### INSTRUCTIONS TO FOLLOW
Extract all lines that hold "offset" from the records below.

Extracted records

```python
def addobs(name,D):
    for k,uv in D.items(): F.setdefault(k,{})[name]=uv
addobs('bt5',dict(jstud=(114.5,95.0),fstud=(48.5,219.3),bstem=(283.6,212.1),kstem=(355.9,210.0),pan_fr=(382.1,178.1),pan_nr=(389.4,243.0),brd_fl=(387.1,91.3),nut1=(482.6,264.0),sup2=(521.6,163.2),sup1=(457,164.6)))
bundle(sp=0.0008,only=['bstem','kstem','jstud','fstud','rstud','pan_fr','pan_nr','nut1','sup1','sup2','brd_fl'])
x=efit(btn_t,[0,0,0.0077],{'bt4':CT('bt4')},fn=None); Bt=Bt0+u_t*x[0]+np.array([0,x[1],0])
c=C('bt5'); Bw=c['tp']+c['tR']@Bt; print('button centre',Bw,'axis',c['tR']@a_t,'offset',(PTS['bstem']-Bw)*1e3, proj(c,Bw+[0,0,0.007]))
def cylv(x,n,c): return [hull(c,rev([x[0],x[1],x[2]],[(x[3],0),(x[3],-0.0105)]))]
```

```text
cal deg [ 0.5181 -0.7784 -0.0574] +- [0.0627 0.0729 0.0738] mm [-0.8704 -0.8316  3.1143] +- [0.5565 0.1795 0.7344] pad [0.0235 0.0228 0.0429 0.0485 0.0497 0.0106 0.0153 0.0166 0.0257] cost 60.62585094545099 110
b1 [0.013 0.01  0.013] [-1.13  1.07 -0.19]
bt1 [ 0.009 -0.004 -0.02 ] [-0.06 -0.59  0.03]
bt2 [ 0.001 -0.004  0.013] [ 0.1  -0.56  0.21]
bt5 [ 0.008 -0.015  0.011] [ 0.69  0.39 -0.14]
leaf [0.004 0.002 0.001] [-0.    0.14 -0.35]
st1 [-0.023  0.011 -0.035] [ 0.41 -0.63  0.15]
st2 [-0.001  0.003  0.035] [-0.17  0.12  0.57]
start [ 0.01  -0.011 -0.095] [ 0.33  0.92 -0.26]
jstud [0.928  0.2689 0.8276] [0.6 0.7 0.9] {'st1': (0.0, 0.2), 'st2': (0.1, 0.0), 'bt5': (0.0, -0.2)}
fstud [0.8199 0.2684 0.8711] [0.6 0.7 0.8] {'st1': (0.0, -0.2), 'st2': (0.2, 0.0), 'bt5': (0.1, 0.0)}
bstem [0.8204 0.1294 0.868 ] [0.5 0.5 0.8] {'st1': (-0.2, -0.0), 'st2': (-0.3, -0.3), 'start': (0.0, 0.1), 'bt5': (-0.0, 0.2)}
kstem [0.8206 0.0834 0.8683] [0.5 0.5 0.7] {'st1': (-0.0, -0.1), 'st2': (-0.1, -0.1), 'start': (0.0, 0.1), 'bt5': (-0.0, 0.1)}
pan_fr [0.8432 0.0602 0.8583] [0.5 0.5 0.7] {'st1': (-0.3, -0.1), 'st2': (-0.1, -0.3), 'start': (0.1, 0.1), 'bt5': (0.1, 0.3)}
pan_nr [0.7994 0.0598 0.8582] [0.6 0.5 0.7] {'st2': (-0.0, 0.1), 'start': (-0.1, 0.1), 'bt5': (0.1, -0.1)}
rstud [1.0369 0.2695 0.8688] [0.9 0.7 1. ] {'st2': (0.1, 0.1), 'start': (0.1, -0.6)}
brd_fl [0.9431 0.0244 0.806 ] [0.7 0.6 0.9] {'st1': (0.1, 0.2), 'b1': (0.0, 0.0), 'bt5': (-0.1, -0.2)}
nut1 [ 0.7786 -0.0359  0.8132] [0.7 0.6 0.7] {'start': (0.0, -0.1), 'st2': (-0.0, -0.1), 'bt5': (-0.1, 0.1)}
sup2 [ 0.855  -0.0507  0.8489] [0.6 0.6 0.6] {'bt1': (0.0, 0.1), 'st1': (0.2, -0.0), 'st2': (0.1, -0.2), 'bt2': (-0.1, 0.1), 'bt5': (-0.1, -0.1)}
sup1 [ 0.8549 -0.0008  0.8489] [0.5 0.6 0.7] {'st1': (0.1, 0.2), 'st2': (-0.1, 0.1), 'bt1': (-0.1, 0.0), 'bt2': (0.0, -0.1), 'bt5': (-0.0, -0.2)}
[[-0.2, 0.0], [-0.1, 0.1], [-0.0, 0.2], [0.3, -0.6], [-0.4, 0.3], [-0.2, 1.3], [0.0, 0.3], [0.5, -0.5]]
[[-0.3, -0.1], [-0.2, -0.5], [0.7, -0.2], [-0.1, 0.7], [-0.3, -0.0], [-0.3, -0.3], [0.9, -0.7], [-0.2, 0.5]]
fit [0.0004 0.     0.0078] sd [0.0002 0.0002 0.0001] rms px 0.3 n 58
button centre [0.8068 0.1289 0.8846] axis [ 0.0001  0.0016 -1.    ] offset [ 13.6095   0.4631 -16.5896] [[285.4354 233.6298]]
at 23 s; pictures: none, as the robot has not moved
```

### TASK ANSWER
c=C('bt5'); Bw=c['tp']+c['tR']@Bt; print('button centre',Bw,'axis',c['tR']@a_t,'offset',(PTS['bstem']-Bw)*1e3, proj(c,Bw+[0,0,0.007]))
button centre [0.8068 0.1289 0.8846] axis [ 0.0001  0.0016 -1.    ] offset [ 13.6095   0.4631 -16.5896] [[285.4354 233.6298]]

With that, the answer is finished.